花は桜木、男は泰示-。巨人大田泰示外野手(24)が15日、漫画ドカベン「岩鬼正美」級の豪快アーチを放った。宮崎キャンプ最終日の紅白戦で白組4番に座り、3回1死一塁、新助っ人右腕マイルズ・マイコラス投手(26=レンジャーズ)のスライダーに反応。人気キャラクターをほうふつとさせる一撃をバックスクリーン右に運んだ。川相ヘッドコーチが「岩鬼のようになってほしい」と願望を込める大砲。チーム屈指の野性味を帯びる男が、新成巨人のクリーンアップ候補に名乗りを上げた。

 「グワァラゴワガキーン!」。衝撃音が響き渡った。3回1死一塁、大田が描いた放物線はバックスクリーン右に入った。「ドカベン」の岩鬼をほうふつとさせる中堅方向への豪快弾。「打席の中でいつも意識していることができたのが良かった」。岩鬼のように筋骨隆々の体を揺らしながらダイヤモンドを回った。

 「花は桜木、男は泰示」。岩鬼の座右の銘のように、ファーストストライクからガンガン振った。5回の第3打席。ファウルでタイミングを合わせながら、右越えの二塁打を放った。バットを体の内側からしならせ、押し込めたから、逆風も関係なかった。打席に立つ度、拍手が起こった。本家のように「何かを起こす」期待感の表れだった。

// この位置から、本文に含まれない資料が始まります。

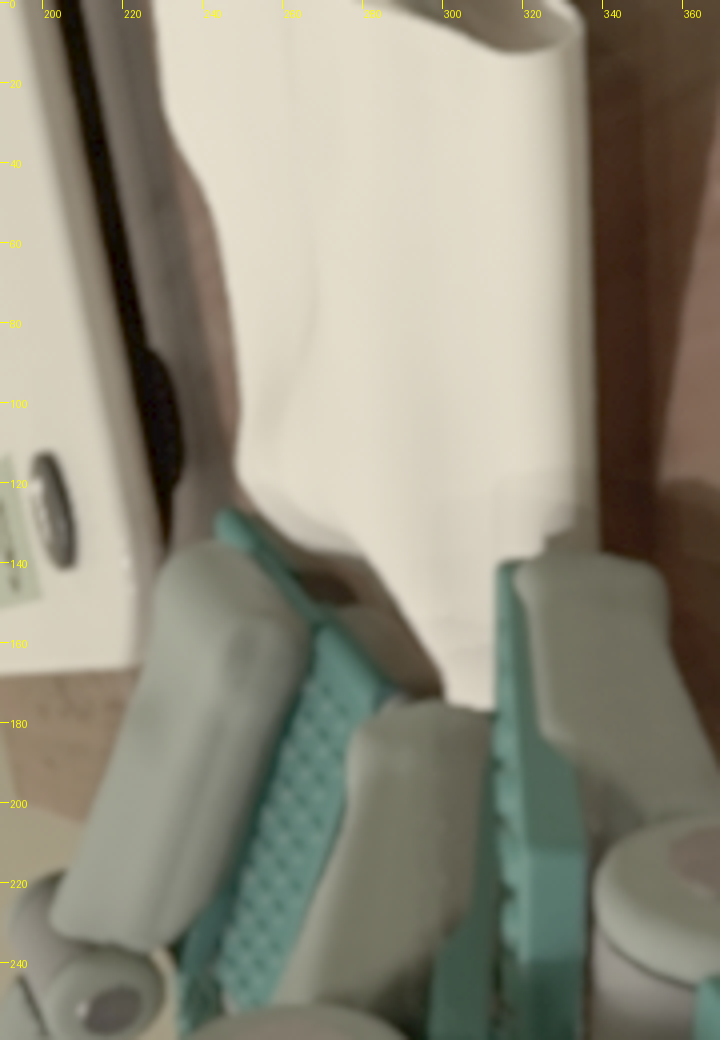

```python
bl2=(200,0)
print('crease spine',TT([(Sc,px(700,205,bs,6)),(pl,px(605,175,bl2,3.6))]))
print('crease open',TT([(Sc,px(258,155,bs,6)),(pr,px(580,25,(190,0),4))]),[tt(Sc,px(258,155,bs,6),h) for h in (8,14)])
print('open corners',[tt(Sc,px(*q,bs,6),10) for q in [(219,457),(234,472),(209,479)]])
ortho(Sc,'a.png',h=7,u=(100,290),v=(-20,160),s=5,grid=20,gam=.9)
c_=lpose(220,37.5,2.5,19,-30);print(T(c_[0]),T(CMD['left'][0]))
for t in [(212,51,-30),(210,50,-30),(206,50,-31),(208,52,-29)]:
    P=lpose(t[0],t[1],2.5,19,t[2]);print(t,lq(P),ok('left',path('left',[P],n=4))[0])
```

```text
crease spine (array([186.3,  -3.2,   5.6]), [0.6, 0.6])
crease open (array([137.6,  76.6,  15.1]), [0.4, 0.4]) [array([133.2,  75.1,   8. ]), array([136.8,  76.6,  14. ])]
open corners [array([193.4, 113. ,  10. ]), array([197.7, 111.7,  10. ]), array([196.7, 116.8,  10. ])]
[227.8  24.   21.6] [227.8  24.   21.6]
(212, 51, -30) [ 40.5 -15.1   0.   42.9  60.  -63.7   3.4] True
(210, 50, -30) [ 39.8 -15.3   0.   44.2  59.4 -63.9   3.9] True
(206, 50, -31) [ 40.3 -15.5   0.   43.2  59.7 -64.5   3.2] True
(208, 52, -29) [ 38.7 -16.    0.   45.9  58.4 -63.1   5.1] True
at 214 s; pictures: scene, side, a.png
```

 グラウンドでの大声、豪快さと意外性、そして愛されるキャラクター。どこにいても、一瞬で分かる存在感は、川相ヘッドコーチにも野球漫画を代表する名キャラを連想させた。「岩鬼のようになってほしい。悪球打ちじゃないけど、思い切ってやってほしい。野性味を出してね」。荒々しくあれ-。その代名詞が「男・岩鬼」だった。

 2つの重圧にも勝った。試合前、スタメン表の名前をふと見た。「白組・4番大田」。3試合目で初めて、レギュラー組の4番を任された。阿部、村田が続く打順。「びっくりした」と言うが、「4番って考えてしまうと、プレッシャーになる」と遮った。ネット裏には長嶋終身名誉監督。力む場面でも、打席に集中した。

 試合後、かつては「山田太郎」に憧れを抱いた阿部が中井ら若手に叫んだ。「明日の1面は泰示。しゃべっても、記事は泰示だぞ」と認めた。キャンプ前、原監督は大田について「クリーンアップの一角を打ってくれれば、という願望を持っています」と話した。紅白戦3試合で5割、1本塁打、4打点。巨人の4番を“岩鬼”と“山田”が争う可能性も浮上した。

 大活躍にも、岩鬼のような大ごとは言わなかった。「もっと正確性を上げないと。スタメンを任される選手になるには、まだまだ足りないです」と引き締めた。原監督は「必要以上に褒めることはない。少しでもプラスになれば」と多くを語らなかった。岩鬼は1番が定位置だが4番の経験もある。巨人打線の“顔”に大田が挑戦する。【久保賢吾】

 ◆岩鬼正美(いわき・まさみ)不朽の野球漫画「ドカベン」の登場人物の1人。柔道から野球へ転じ、明訓高へ。「グワァラゴワガキーン」という規格外の打球音で、悪球を意に介さずバックスクリーンまで運ぶ。非常に勝負強く、幾度となくチームの窮地を救った。中学2年生時に身長190センチをオーバー。希代の豪傑であると同時に仲間思いであり、乱闘が起こると真っ先に飛び出していく。